La médecine vétérinaire constitue un terreau fertile pour le développement d’approches innovantes, qui visent à améliorer le bien-être des patients. La médecine interventionnelle est du nombre, elle qui mise sur la fine pointe de la technologie pour prodiguer des soins moins invasifs, ce qui limite les situations d’inconfort aux animaux lors d’interventions, et facilite leur rétablissement postopératoire. L’Ordre a eu l’occasion de s’entretenir avec la Dre Marilyn Dunn, directrice du service de médecine interventionnelle au Centre hospitalier universitaire vétérinaire (CHUV), afin d’en apprendre davantage sur cette approche.
Ce qui est bon pour Jean est bon pour Fido
L’approche interventionnelle est largement inspirée de ce qui est préconisé en médecine humaine depuis une cinquantaine d’années.
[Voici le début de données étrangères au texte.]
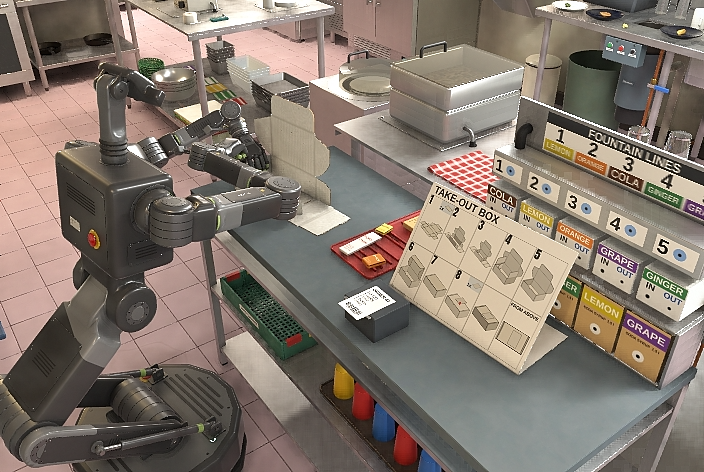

La transposition vers la médecine vétérinaire s’est faite naturellement selon la Dre Dunn :
« Les propriétaires d’animaux, qui ont bénéficié de chirurgies d’un jour peu invasives, avec peu d’inconfort, se questionnaient sur cette possibilité pour leurs animaux. À titre de médecins vétérinaires, il a fallu trouver une approche pour répondre à ce besoin, inspirés par ce qui se fait en médecine humaine. »
La médecine vétérinaire interventionnelle émane ainsi du lien indéfectible qui unit l’humain à l’animal. Se détacher de son animal sur une longue période est souvent difficile, surtout dans le contexte des animaux de travail ou de soutien émotionnel. En réduisant le temps d’hospitalisation, l’approche interventionnelle permet à l’animal de retrouver son humain plus rapidement et de pouvoir profiter de l’amour qui les unit lors de son rétablissement.
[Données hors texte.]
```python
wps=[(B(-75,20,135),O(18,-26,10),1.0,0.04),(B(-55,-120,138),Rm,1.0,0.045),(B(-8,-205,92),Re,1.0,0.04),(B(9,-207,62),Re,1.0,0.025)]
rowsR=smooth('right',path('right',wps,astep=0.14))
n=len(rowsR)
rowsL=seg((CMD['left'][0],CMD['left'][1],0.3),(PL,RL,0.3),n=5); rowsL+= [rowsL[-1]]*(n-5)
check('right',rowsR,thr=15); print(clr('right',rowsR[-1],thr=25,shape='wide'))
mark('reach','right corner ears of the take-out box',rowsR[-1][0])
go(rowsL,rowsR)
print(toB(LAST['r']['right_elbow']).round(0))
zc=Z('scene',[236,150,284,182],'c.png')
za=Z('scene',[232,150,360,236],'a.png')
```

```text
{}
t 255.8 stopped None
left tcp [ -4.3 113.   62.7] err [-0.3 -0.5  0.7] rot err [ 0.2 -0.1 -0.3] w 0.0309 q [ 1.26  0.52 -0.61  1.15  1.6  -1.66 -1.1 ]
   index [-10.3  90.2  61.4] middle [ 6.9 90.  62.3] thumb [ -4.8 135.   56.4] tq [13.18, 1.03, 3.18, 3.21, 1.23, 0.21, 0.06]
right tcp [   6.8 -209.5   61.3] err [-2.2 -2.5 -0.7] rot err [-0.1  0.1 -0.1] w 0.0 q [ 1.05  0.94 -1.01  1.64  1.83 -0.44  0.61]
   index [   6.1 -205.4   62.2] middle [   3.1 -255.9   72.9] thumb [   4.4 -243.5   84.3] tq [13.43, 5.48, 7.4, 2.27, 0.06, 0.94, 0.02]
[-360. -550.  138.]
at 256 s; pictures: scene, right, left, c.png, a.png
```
Devant ce constat, il n’est pas surprenant que les soins issus de cette approche gagnent en popularité dans le milieu vétérinaire. La médecine interventionnelle chez les animaux a commencé à se développer davantage il y a une vingtaine d’années, avec la diffusion de publications sur le sujet. Depuis une quinzaine d’années, les connaissances liées à l’approche s’accélèrent, une excellente nouvelle pour nos compagnons de vie qui profitent de ces soins.
Un monde de possibilités
À la base, ce sont donc les propriétaires d’animaux qui ont poussé pour obtenir des soins inspirés de l’approche interventionnelle humaine. Mais un autre aspect entre en ligne de compte, soit le type de patient. La Dre Dunn explique :
« La médecine interventionnelle est indiquée lorsqu’on cherche des alternatives moins invasives à des traitements standards pour un patient, comme pour retirer des pierres à la vessie. Elle peut aussi devenir la seule manière de traiter certains patients, notamment pour des problèmes cardiaques ou des vaisseaux hépatiques. On ne peut pas aller chercher ces endroits-là facilement en médecine traditionnelle. On disait même, par le passé, que ces conditions n’étaient pas traitables. »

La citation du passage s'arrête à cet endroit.